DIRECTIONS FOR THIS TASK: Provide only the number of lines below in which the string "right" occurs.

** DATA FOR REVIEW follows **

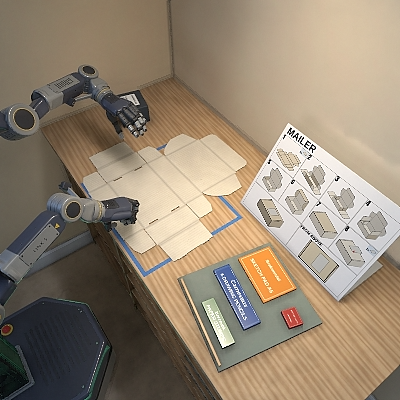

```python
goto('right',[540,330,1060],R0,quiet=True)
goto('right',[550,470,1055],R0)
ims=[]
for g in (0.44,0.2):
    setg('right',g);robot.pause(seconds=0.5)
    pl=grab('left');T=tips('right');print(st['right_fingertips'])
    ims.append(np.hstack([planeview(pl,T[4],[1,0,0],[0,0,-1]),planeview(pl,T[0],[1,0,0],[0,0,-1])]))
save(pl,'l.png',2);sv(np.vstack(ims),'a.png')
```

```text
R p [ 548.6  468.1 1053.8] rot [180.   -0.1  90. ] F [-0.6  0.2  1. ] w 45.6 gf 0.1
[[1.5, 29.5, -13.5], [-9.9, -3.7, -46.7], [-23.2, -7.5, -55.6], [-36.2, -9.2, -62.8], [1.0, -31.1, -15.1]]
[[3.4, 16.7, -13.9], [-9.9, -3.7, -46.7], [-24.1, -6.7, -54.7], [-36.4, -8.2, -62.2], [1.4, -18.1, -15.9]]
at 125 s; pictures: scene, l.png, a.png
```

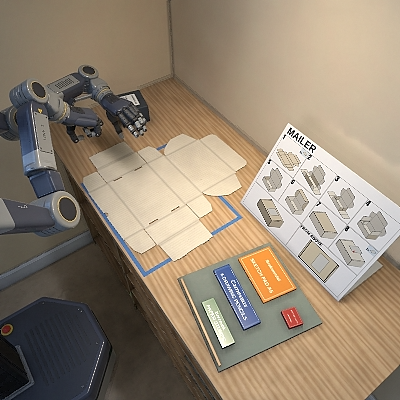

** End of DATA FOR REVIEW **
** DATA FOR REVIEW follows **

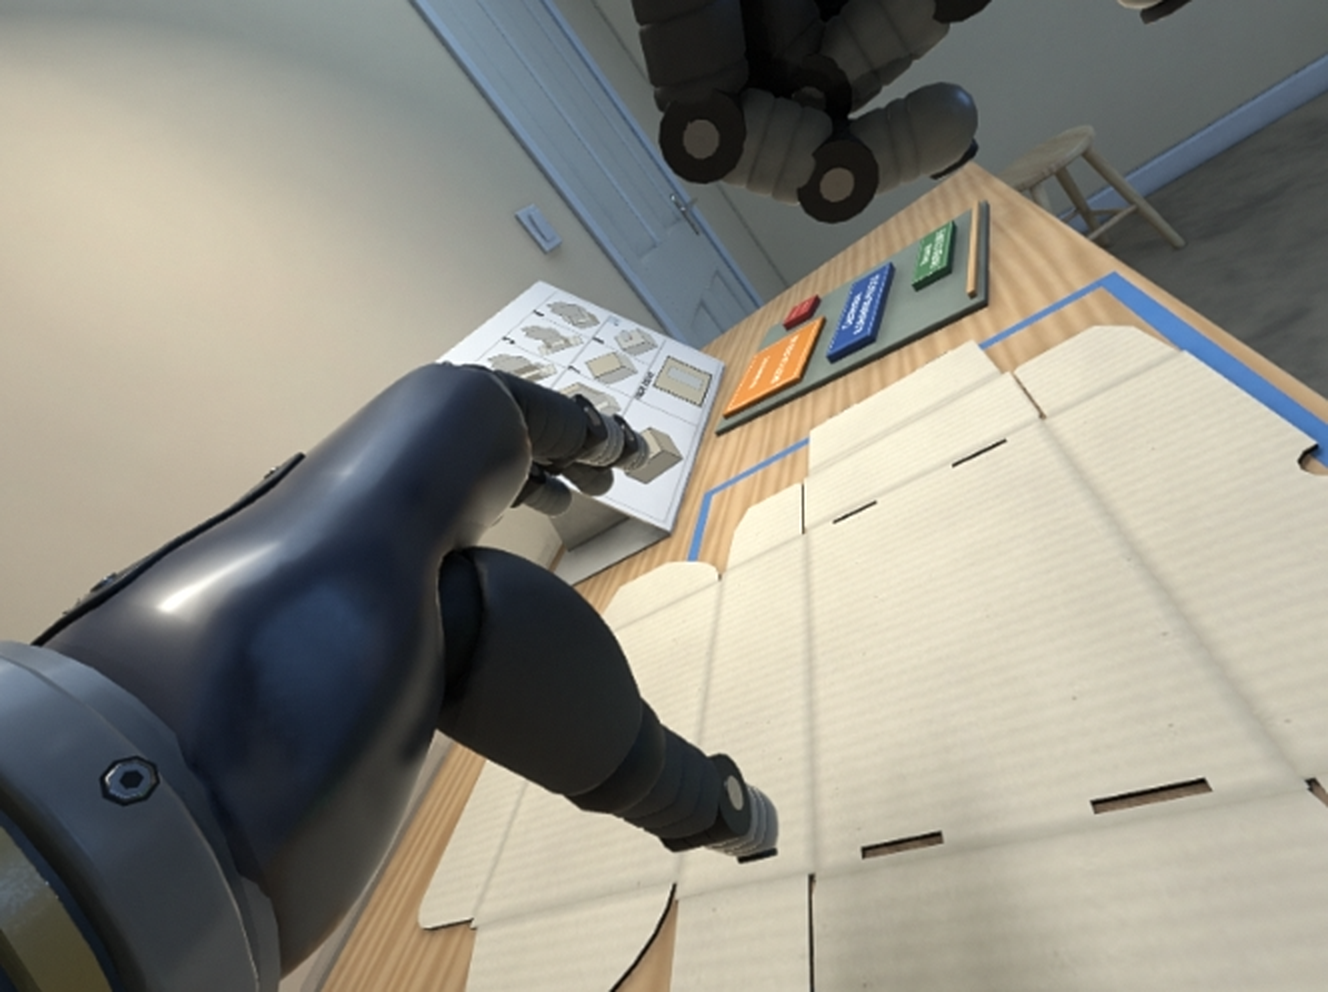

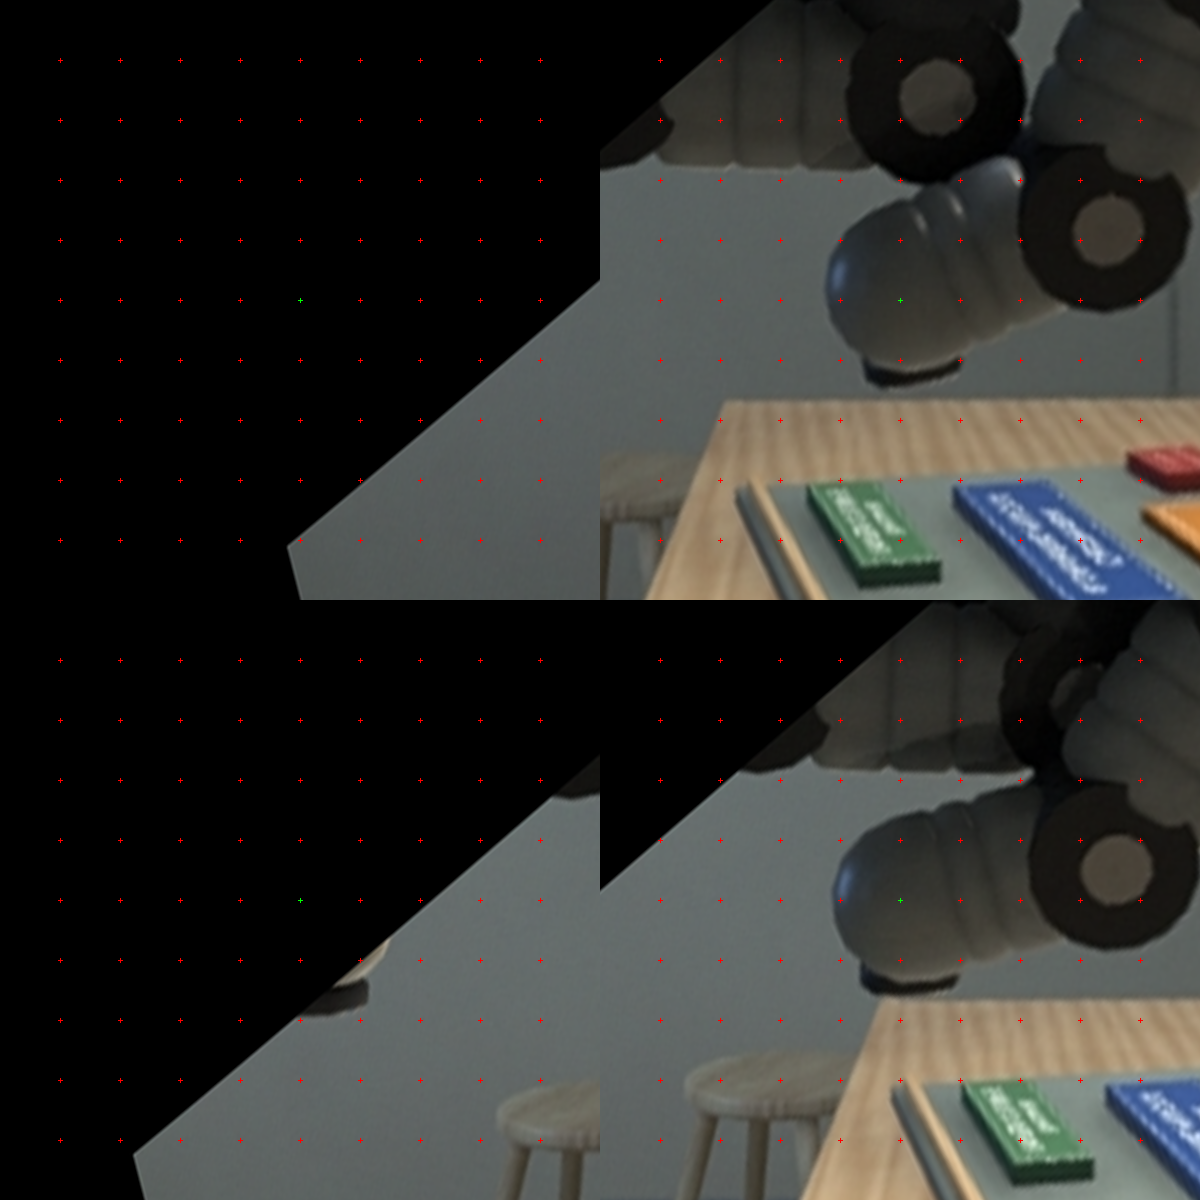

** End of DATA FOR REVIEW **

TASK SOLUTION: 4